How To Develop A Community Strategy

Your strategic plan is a living document. Keep it regularly updated. You will be getting new metrics every day. Incorporate them into your strategy. Let people know the strategy has been updated.

Make Strategic Thinking Central To Your Approach

Don’t let the strategy be a theoretical exercise that is then consigned to go out of date and gather digital dust. Make it the central focus in every decision you take and every person you hire.

If an employee is asking to attend a conference, see if the conference sessions match the information that would help them execute their tactics. If you are asking for more resources, you can be really specific at what the additional resources will let you achieve. If you are in a senior meeting, you can talk about how the objectives are helping the organization achieve its goals. If you are recruiting a new hire, see if their skills and passion match the steps required in the strategy.

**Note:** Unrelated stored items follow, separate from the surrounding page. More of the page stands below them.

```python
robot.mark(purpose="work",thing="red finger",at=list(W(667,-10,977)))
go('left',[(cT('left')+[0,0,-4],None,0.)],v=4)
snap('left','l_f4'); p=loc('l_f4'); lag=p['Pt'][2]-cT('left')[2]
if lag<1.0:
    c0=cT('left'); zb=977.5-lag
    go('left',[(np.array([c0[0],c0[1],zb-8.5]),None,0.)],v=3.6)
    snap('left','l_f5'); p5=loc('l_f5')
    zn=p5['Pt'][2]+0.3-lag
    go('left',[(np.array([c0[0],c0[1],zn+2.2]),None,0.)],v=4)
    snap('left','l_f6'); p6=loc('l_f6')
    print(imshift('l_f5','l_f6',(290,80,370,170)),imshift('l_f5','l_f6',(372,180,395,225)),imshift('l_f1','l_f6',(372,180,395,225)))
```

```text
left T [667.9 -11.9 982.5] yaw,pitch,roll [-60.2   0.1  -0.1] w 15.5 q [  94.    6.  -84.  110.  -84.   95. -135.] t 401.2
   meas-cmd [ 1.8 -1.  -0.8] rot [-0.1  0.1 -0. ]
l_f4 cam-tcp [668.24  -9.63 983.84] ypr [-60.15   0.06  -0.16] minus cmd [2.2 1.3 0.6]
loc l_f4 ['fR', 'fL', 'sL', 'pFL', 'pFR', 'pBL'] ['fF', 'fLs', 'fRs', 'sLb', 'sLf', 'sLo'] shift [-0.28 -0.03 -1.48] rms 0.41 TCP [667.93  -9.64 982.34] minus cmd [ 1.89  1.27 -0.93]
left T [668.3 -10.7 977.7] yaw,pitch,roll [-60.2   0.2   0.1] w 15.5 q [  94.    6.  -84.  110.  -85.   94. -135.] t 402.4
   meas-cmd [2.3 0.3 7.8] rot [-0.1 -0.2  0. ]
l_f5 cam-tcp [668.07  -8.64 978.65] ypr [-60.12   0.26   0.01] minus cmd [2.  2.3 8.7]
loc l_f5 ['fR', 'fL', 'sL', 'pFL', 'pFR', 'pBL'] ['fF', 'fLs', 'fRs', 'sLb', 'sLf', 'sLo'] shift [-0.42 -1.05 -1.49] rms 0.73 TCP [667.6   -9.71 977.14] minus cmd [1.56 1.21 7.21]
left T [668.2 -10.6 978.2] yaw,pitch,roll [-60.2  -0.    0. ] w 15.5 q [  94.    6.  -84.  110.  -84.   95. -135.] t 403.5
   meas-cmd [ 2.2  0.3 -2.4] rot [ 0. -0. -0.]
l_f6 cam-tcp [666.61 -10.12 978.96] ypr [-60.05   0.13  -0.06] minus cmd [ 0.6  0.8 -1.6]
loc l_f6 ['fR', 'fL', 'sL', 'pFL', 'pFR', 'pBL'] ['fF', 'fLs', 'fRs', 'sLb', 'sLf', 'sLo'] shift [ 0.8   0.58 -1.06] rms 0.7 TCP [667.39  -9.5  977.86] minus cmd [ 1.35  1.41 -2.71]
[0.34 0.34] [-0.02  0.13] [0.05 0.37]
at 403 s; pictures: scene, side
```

When change does inevitably happen, the strategic plan should be updated relatively quickly to accommodate those changes. You might still have your team, your resources, and your audience analysis to work from. There are very few situations when an entire strategic plan needs to be recreated from scratch. If you move on to a new role, you can assign someone else to be in charge of the strategy and let them execute it.

Far too many communities struggle once the community manager or team leader leaves. Very often, the community manager was a great practitioner but a bad strategist. Yet, it’s the strategic plan that will ensure the community survives and thrives once you have left. If you want to leave a great legacy, you need to do more than build a great community. You need to build a living, active community plan.